Question

Radius of gyration of a uniform circular disc of radius \(R\) about its diameter is

• A. \(\frac{R}{8}\)
• B. \(2R\)
• C. \(R\)
• D. \(\frac{R}{4}\)
• E. \(\frac{R}{2}\)

Hint:

For a circular disc, first remember \(I=\frac{1}{2}MR^2\) about the perpendicular central axis, then use the perpendicular axis theorem to get the moment of inertia about a diameter.

Answer 1

Answer: (E)

Step 1: Understanding the Concept:
The radius of gyration (K) of a body about an axis of rotation is the effective distance from the axis where the entire mass of the body could be concentrated to produce the same moment of inertia. The relationship is given by \( I = MK^2 \), where I is the moment of inertia and M is the total mass. To find K, we first need to determine the moment of inertia (I) of the disc about its diameter.
Step 2: Key Formula or Approach:
1. Find the moment of inertia of a uniform circular disc about an axis passing through its center and perpendicular to its plane. This is a standard result: \( I_z = \frac{1}{2}MR^2 \).
2. Use the Perpendicular Axis Theorem to find the moment of inertia about a diameter. The theorem states that for a planar lamina, \( I_z = I_x + I_y \), where x and y are two perpendicular axes in the plane of the lamina, and z is the axis perpendicular to the plane.
3. Relate the moment of inertia to the radius of gyration using \( I = MK^2 \) and solve for K.
Step 3: Detailed Explanation:
Let the disc lie in the x-y plane. The axis perpendicular to the disc through its center is the z-axis.

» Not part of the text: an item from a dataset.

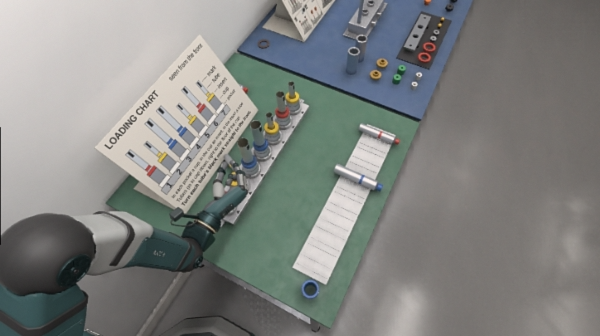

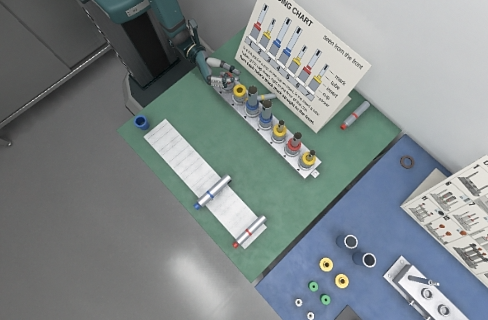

The moment of inertia about this axis is:
\[ I_z = \frac{1}{2}MR^2 \] Let \( I_x \) and \( I_y \) be the moments of inertia about two perpendicular diameters (the x-axis and y-axis). Due to the symmetry of the disc, the moment of inertia about any diameter is the same, so \( I_x = I_y = I_{diameter} \).
According to the Perpendicular Axis Theorem:
\[ I_z = I_x + I_y \] \[ I_z = I_{diameter} + I_{diameter} = 2I_{diameter} \] Now, we can find \( I_{diameter} \):
\[ I_{diameter} = \frac{I_z}{2} = \frac{1}{2} \left( \frac{1}{2}MR^2 \right) = \frac{1}{4}MR^2 \] Now we use the definition of the radius of gyration, \( I_{diameter} = MK^2 \):
\[ \frac{1}{4}MR^2 = MK^2 \] Cancel M from both sides:
\[ K^2 = \frac{R^2}{4} \] Take the square root of both sides:
\[ K = \sqrt{\frac{R^2}{4}} = \frac{R}{2} \] Step 4: Final Answer:
The radius of gyration of a uniform circular disc about its diameter is \( \frac{R}{2} \). This corresponds to option (E).